He considered “legitimate national interests” of states as the most important building material in international relations. After the 70th anniversary of the Great October Socialist Revolution, he scaled down the international activities of the Soviet Union related to cooperating with third world countries and anti-imperialist organizations and movements. Prominent advisers of his also proposed that the international people’s organizations financed by Soviet organizations could unite with their counterparts financed by the forces of capitalism to form bigger “nonideological” organizations. What they meant of course was outright capitulation to imperialist ideology.
Gorbachov touted the principle of peaceful coexistence among states, irrespective of ideology and social system. He repudiated the Brezhnev Doctrine and stressed that other countries as well as communist parties could decide for themselves. But he was being hypocritical because Gorbachovite agents busied themselves in reorganizing and then scuttling the ruling parties and regimes in Eastern Europe.
He called for an end to the Cold War, for accelerated nuclear disarmament and reduction of conventional forces and for the dissolution of the NATO and the Warsaw Pact. Arms reduction treaties were forged faster than at any previous period in the Cold War. The Gorbachov regime undertook all these in the vain hope of attracting foreign investments and new technology to shore up the Soviet economy. But the Group of Seven took the firm position that they would not throw good money after bad and shore up an increasingly decrepit and corrupt bureaucratic economy.

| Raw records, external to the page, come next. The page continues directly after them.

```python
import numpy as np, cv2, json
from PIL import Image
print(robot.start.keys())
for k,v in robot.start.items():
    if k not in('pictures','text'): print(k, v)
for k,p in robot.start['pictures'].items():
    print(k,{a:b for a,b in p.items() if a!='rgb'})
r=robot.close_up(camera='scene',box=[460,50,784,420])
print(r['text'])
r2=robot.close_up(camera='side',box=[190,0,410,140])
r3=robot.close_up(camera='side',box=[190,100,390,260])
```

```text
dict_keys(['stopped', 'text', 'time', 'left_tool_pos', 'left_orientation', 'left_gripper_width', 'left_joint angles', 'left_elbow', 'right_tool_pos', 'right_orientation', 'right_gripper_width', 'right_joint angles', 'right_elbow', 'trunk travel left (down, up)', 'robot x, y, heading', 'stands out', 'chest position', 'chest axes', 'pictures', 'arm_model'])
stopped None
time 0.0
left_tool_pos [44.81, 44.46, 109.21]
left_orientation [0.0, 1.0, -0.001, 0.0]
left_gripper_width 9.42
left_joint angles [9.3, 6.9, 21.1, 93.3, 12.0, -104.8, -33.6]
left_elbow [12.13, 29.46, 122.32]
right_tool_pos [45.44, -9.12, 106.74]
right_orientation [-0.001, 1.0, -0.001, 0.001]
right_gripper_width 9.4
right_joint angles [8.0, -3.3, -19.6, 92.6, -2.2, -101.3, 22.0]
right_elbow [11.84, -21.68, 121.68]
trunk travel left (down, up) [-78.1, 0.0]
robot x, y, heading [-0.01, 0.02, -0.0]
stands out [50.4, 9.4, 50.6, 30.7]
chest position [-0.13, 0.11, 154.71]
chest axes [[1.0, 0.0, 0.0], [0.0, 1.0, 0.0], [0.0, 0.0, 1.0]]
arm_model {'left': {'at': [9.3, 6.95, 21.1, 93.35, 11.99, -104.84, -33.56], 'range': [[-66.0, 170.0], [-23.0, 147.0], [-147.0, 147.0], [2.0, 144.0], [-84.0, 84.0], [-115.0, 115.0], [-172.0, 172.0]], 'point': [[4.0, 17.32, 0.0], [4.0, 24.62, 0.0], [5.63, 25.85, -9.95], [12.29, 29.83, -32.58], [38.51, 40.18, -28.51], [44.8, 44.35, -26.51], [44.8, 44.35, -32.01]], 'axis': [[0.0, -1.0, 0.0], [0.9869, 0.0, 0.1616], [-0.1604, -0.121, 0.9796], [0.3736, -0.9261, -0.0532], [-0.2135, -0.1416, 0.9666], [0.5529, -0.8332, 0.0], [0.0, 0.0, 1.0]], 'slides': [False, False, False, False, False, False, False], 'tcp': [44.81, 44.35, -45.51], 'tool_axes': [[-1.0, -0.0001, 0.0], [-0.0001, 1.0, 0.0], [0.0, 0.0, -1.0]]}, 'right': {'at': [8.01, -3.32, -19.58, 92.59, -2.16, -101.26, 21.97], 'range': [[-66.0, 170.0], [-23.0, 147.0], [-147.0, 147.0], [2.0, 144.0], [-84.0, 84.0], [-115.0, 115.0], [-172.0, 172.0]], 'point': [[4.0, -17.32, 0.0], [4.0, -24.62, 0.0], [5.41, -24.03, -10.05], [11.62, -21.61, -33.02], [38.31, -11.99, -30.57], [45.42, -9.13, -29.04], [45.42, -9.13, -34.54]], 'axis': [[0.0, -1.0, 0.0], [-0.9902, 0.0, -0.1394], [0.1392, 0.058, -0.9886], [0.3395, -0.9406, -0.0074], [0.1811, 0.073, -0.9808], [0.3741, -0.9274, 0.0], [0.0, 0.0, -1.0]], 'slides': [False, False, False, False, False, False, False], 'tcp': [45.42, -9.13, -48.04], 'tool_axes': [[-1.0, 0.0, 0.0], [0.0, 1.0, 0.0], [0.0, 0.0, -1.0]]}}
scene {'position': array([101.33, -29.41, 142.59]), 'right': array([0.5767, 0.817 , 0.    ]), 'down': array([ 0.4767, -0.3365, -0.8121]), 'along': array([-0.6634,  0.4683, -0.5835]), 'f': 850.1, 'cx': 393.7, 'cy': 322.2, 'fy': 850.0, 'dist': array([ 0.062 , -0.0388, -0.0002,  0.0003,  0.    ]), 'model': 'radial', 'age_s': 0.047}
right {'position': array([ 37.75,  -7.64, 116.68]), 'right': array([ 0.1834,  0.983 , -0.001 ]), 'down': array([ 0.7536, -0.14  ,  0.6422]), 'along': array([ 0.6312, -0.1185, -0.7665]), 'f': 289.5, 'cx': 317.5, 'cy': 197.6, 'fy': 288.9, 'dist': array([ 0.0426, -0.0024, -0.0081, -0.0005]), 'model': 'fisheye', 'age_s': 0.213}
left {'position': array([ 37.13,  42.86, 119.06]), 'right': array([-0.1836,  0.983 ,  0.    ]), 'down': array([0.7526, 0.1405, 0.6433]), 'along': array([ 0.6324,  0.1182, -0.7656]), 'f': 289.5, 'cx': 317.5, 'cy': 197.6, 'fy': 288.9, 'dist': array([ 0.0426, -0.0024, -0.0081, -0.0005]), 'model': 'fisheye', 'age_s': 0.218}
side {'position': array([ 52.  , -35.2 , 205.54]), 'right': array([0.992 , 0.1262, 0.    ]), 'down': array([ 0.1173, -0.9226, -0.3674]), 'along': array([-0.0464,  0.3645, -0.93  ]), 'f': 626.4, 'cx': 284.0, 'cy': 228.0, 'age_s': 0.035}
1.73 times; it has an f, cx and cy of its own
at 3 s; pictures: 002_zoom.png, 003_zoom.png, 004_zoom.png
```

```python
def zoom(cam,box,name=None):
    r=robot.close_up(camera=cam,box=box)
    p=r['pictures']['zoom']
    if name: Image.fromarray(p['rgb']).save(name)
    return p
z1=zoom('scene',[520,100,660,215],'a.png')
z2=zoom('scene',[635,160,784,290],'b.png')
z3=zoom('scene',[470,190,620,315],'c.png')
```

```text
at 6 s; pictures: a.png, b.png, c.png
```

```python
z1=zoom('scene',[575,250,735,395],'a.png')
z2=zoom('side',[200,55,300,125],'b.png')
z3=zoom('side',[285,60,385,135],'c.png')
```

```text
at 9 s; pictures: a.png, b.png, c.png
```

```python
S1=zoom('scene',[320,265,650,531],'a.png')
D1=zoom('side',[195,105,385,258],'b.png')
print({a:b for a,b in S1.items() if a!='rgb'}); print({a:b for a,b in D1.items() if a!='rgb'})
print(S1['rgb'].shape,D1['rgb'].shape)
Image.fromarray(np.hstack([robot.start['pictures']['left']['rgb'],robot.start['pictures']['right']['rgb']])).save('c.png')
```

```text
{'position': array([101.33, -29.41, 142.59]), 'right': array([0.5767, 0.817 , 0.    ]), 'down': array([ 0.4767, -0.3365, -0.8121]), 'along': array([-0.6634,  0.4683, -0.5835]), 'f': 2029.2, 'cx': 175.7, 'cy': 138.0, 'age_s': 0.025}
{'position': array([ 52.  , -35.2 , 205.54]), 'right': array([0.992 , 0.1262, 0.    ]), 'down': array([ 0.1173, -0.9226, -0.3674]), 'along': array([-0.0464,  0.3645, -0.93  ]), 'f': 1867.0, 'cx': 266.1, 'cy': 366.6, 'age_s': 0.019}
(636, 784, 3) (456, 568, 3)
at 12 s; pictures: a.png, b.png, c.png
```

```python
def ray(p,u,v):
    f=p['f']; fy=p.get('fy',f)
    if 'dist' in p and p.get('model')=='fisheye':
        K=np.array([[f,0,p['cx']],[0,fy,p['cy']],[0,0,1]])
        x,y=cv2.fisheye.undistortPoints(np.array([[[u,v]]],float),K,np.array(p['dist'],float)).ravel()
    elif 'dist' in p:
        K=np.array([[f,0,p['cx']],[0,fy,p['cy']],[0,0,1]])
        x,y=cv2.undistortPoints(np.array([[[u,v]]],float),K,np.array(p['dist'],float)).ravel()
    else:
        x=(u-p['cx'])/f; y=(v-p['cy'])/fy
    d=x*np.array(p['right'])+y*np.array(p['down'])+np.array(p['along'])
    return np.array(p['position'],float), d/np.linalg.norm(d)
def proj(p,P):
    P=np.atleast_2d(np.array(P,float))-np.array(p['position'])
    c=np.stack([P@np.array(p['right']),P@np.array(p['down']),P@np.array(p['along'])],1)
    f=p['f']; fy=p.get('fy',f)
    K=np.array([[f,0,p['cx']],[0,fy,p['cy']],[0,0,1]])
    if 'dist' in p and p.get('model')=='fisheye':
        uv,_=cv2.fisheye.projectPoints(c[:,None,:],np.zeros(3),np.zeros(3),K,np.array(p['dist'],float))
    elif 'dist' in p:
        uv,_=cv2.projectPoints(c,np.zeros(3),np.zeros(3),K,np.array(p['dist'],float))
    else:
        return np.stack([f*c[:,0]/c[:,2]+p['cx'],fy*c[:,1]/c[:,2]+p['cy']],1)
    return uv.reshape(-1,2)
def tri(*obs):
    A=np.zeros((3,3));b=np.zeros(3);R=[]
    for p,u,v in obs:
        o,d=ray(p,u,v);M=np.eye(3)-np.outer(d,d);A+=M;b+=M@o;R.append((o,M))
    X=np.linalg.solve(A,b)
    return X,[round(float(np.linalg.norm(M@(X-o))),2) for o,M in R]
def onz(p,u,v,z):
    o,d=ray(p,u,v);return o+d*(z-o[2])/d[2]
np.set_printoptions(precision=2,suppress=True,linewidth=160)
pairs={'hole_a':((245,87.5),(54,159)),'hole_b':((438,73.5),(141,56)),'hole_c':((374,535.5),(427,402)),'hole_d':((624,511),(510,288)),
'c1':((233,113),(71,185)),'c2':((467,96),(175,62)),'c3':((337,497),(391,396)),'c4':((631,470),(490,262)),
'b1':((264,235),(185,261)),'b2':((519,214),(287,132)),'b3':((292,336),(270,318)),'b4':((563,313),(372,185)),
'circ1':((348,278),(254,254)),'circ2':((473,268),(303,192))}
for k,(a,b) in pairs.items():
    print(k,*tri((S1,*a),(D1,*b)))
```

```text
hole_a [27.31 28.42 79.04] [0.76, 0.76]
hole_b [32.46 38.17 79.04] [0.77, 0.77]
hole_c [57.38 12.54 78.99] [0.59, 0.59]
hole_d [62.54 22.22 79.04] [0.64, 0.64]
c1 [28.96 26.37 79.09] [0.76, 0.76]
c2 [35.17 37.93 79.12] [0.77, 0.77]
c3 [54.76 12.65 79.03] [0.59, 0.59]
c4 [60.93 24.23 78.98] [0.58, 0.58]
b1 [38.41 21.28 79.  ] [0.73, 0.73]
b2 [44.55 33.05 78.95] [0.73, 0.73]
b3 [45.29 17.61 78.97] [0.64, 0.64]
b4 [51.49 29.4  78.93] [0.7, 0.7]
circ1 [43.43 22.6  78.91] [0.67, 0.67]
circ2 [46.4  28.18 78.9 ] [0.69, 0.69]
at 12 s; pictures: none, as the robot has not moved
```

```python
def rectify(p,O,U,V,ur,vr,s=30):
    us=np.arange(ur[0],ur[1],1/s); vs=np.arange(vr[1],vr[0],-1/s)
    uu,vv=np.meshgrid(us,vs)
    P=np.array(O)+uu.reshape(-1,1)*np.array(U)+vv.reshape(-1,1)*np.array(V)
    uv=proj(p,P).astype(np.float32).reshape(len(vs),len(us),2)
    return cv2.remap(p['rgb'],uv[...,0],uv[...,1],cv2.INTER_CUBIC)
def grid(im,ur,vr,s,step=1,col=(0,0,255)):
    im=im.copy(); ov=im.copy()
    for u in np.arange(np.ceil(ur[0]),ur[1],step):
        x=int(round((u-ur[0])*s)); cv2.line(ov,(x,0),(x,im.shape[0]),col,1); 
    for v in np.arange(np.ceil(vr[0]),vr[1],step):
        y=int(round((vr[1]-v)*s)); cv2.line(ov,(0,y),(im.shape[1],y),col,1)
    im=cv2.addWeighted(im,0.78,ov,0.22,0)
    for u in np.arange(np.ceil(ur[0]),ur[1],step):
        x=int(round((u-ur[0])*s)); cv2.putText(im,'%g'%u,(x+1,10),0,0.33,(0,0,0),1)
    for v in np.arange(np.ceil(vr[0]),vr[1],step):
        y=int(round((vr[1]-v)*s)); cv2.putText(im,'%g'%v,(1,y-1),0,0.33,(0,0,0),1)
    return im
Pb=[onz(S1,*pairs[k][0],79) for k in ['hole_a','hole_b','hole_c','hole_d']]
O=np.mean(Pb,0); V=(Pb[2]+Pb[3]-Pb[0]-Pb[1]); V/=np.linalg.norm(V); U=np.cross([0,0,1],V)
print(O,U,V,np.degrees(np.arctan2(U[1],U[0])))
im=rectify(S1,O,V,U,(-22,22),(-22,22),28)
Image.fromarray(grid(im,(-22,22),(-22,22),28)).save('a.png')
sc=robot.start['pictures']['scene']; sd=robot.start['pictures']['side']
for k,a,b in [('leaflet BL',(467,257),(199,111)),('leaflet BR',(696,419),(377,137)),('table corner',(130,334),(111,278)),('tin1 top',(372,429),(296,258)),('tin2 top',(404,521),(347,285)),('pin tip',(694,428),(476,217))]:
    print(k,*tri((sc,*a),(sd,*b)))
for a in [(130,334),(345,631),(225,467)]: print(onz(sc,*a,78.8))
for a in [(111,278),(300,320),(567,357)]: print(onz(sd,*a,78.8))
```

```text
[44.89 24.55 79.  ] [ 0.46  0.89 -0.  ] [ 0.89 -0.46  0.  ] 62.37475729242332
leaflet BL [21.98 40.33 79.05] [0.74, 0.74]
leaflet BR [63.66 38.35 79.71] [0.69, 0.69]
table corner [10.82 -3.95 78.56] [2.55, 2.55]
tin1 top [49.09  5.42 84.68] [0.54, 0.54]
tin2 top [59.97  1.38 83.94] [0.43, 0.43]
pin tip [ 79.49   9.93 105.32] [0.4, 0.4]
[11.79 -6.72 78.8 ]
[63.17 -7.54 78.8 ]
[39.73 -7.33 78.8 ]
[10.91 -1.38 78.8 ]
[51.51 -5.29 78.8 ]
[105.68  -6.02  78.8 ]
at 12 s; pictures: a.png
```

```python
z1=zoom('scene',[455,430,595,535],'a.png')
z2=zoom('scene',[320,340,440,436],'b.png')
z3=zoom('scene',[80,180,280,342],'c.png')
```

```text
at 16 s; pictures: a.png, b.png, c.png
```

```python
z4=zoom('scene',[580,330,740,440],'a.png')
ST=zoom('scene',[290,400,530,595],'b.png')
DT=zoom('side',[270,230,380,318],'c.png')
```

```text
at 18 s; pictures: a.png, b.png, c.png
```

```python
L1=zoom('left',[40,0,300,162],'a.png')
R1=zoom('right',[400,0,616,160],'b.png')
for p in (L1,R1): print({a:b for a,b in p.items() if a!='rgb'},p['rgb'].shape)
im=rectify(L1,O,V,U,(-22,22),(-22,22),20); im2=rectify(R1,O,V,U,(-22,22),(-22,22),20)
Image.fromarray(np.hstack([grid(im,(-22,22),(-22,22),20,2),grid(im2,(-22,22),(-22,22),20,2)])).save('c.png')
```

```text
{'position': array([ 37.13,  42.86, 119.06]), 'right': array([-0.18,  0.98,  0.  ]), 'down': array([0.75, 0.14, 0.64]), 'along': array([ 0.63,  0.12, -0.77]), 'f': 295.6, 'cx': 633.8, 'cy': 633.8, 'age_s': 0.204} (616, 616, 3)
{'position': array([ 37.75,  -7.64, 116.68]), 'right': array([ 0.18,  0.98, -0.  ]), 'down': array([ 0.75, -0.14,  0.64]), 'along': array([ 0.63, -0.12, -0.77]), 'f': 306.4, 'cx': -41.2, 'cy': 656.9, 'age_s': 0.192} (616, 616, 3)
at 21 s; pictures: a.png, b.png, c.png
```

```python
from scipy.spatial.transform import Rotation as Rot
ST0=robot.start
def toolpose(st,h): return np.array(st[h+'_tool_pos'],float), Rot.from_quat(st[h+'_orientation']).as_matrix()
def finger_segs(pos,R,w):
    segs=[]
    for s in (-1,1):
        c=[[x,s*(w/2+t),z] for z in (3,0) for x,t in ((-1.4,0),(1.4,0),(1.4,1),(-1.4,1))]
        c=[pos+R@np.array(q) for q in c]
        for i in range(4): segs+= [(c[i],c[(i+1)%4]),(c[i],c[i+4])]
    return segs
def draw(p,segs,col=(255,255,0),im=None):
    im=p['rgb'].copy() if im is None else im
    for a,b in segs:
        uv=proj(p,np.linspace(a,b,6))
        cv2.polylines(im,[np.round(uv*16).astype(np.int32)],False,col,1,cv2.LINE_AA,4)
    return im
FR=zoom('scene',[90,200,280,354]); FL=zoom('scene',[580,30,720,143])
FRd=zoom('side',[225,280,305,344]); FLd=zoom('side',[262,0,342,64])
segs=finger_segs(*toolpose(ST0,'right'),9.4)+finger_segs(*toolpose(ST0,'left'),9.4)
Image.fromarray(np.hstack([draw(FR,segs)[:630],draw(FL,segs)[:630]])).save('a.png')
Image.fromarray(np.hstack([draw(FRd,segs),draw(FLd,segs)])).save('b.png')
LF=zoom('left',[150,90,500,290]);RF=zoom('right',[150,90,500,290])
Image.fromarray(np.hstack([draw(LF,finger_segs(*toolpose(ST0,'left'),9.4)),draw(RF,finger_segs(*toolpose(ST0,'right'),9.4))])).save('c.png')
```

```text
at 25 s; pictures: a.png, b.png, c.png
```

Under the Gorbachov leadership, the Soviet Union collaborated with the United States and other countries in the settlement of so-called regional armed conflicts such as those centered in Iran and Iraq, Afghanistan, Angola and Nicaragua. The Soviet Union committed itself to unilateral withdrawal of military forces in Eastern Europe and to German reunification in exchange for economic assistance from the West in the form of direct investments, loans, technology transfer and trade accommodations. Among the capitalist powers, Germany gave the most assistance in the form of loans, consumer supplies and housing aid for Soviet troops returning from Eastern Europe. But even the funds advanced for housing these troops became the object of Soviet mismanagement and theft.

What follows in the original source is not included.